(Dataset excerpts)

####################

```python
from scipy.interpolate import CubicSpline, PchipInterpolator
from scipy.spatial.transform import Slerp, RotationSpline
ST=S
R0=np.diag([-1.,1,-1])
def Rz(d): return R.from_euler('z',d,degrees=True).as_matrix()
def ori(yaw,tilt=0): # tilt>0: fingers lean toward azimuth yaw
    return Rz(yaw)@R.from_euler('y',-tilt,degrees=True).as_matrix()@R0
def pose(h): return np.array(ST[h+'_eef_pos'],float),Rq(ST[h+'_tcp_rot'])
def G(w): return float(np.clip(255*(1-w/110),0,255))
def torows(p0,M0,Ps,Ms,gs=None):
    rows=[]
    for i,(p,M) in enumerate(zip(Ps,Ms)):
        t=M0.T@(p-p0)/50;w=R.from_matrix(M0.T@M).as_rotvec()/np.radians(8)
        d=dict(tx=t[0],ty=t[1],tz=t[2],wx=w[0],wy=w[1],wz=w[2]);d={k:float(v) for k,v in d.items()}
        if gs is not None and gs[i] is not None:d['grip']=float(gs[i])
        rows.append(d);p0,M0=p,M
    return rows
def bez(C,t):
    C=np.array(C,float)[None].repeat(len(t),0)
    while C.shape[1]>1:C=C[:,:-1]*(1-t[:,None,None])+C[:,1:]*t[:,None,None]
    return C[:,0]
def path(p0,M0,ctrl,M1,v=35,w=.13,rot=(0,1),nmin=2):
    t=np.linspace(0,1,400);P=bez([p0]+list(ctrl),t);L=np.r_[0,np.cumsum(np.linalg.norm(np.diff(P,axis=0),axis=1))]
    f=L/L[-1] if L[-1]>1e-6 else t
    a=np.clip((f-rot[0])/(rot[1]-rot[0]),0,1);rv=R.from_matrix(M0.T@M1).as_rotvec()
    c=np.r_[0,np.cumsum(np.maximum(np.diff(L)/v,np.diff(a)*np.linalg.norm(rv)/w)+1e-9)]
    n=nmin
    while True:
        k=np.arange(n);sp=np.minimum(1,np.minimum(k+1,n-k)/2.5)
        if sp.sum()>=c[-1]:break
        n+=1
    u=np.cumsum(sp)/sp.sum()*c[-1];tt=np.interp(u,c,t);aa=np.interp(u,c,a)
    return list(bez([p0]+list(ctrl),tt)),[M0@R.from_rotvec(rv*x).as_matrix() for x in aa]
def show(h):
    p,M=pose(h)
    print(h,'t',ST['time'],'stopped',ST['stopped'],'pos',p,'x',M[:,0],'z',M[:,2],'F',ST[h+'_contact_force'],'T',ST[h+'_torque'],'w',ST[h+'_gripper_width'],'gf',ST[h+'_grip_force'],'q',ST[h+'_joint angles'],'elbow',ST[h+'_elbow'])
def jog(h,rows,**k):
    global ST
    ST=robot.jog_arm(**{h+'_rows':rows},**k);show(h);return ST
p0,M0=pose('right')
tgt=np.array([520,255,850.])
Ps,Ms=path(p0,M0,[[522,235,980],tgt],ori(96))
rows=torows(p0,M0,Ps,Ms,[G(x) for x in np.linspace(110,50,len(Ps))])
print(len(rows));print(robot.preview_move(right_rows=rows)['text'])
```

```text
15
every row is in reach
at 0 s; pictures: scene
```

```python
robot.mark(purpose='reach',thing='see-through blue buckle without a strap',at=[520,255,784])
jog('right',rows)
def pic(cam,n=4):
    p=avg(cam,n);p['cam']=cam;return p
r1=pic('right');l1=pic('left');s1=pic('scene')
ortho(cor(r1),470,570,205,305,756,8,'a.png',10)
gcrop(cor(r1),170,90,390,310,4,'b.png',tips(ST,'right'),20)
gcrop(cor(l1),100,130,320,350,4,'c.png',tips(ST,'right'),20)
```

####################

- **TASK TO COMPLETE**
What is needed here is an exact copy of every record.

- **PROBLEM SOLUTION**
```python
from scipy.interpolate import CubicSpline, PchipInterpolator
from scipy.spatial.transform import Slerp, RotationSpline
ST=S
R0=np.diag([-1.,1,-1])
def Rz(d): return R.from_euler('z',d,degrees=True).as_matrix()
def ori(yaw,tilt=0): # tilt>0: fingers lean toward azimuth yaw
    return Rz(yaw)@R.from_euler('y',-tilt,degrees=True).as_matrix()@R0
def pose(h): return np.array(ST[h+'_eef_pos'],float),Rq(ST[h+'_tcp_rot'])
def G(w): return float(np.clip(255*(1-w/110),0,255))
def torows(p0,M0,Ps,Ms,gs=None):
    rows=[]
    for i,(p,M) in enumerate(zip(Ps,Ms)):
        t=M0.T@(p-p0)/50;w=R.from_matrix(M0.T@M).as_rotvec()/np.radians(8)
        d=dict(tx=t[0],ty=t[1],tz=t[2],wx=w[0],wy=w[1],wz=w[2]);d={k:float(v) for k,v in d.items()}
        if gs is not None and gs[i] is not None:d['grip']=float(gs[i])
        rows.append(d);p0,M0=p,M
    return rows
def bez(C,t):
    C=np.array(C,float)[None].repeat(len(t),0)
    while C.shape[1]>1:C=C[:,:-1]*(1-t[:,None,None])+C[:,1:]*t[:,None,None]
    return C[:,0]
def path(p0,M0,ctrl,M1,v=35,w=.13,rot=(0,1),nmin=2):
    t=np.linspace(0,1,400);P=bez([p0]+list(ctrl),t);L=np.r_[0,np.cumsum(np.linalg.norm(np.diff(P,axis=0),axis=1))]
    f=L/L[-1] if L[-1]>1e-6 else t
    a=np.clip((f-rot[0])/(rot[1]-rot[0]),0,1);rv=R.from_matrix(M0.T@M1).as_rotvec()
    c=np.r_[0,np.cumsum(np.maximum(np.diff(L)/v,np.diff(a)*np.linalg.norm(rv)/w)+1e-9)]
    n=nmin
    while True:
        k=np.arange(n);sp=np.minimum(1,np.minimum(k+1,n-k)/2.5)
        if sp.sum()>=c[-1]:break
        n+=1
    u=np.cumsum(sp)/sp.sum()*c[-1];tt=np.interp(u,c,t);aa=np.interp(u,c,a)
    return list(bez([p0]+list(ctrl),tt)),[M0@R.from_rotvec(rv*x).as_matrix() for x in aa]
def show(h):
    p,M=pose(h)
    print(h,'t',ST['time'],'stopped',ST['stopped'],'pos',p,'x',M[:,0],'z',M[:,2],'F',ST[h+'_contact_force'],'T',ST[h+'_torque'],'w',ST[h+'_gripper_width'],'gf',ST[h+'_grip_force'],'q',ST[h+'_joint angles'],'elbow',ST[h+'_elbow'])
def jog(h,rows,**k):
    global ST
    ST=robot.jog_arm(**{h+'_rows':rows},**k);show(h);return ST
p0,M0=pose('right')
tgt=np.array([520,255,850.])
Ps,Ms=path(p0,M0,[[522,235,980],tgt],ori(96))
rows=torows(p0,M0,Ps,Ms,[G(x) for x in np.linspace(110,50,len(Ps))])
print(len(rows));print(robot.preview_move(right_rows=rows)['text'])
```

```text
15
every row is in reach
at 0 s; pictures: scene
```

```python
robot.mark(purpose='reach',thing='see-through blue buckle without a strap',at=[520,255,784])
jog('right',rows)
def pic(cam,n=4):
    p=avg(cam,n);p['cam']=cam;return p
r1=pic('right');l1=pic('left');s1=pic('scene')
ortho(cor(r1),470,570,205,305,756,8,'a.png',10)
gcrop(cor(r1),170,90,390,310,4,'b.png',tips(ST,'right'),20)
gcrop(cor(l1),100,130,320,350,4,'c.png',tips(ST,'right'),20)
```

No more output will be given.